Con lo spauracchio delle avverse previsioni meteorologiche per l'ultimo giorno, siamo partiti dalle Capanne di Cosola con l'affascinante contesto di stare sopra un mare di nuvole con il cielo sereno.

Dopo l'ormai familiare passaggio dal Monte Cavalmurone, dal Monte Legnà con deviazione alla croce, dal Poggio Riondino ed ai piedi della piramide del Carmo, siamo scesi alle Capanne di Carrega per fermarci a fare la pausa pranzo; la poca predisposizione all'attività turistica dei gestori dell'agriturismo si è per l'ennesima volta dimostrata e scocciati non ci hanno permesso ne di usare i servizi e ne di bere un caffè, paventando di dover preparare completamente il pranzo per il giorno dopo che avevano il pienone... si va beh!
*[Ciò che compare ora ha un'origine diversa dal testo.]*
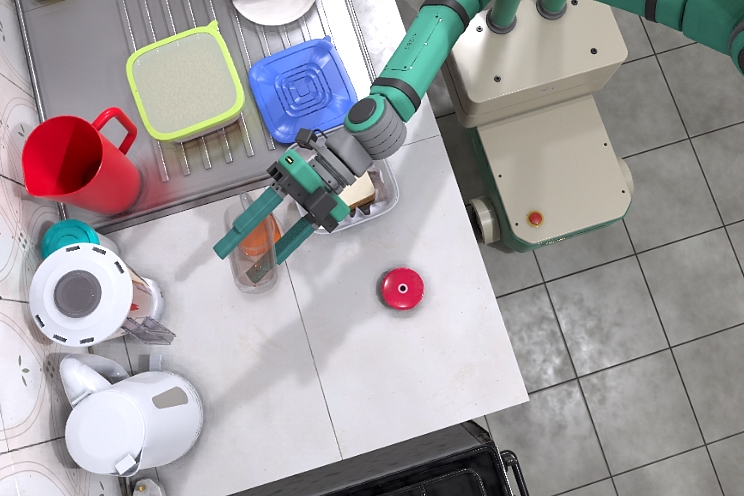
Dopo aver fatto amicizia con i mici che attendevano qualche offerta di cibo, siamo ripartiti verso il Monte Antola con le nuvole che si addensavano e facevano presagirare l'ennesima maledizione dell'Antola dopo la grandinata di qualche mese prima; fortunatamente siamo stati graziati e ci siamo potuti permettere una lunga pausa nel futuristico rifugio ai piedi della montagna dei Genovesi senza però salire alla croce sommitale.

La discesa verso Donetta è stata meno distruttiva dell'anno precedente e con un abbondante distacco di quasi 40 minuti dal gruppo, siamo arrivati nel paese delle giovincelle che ci aspettavano da un anno; tempo di raggrupparsi e percorrere l'ultimo tratto fino a Torriglia.

Dopo il pienone di cibo e liquidi a cena e dopo cena, la fatica ha prevalso e siamo collassati a letto per riprendere le forze per il giorno successivo.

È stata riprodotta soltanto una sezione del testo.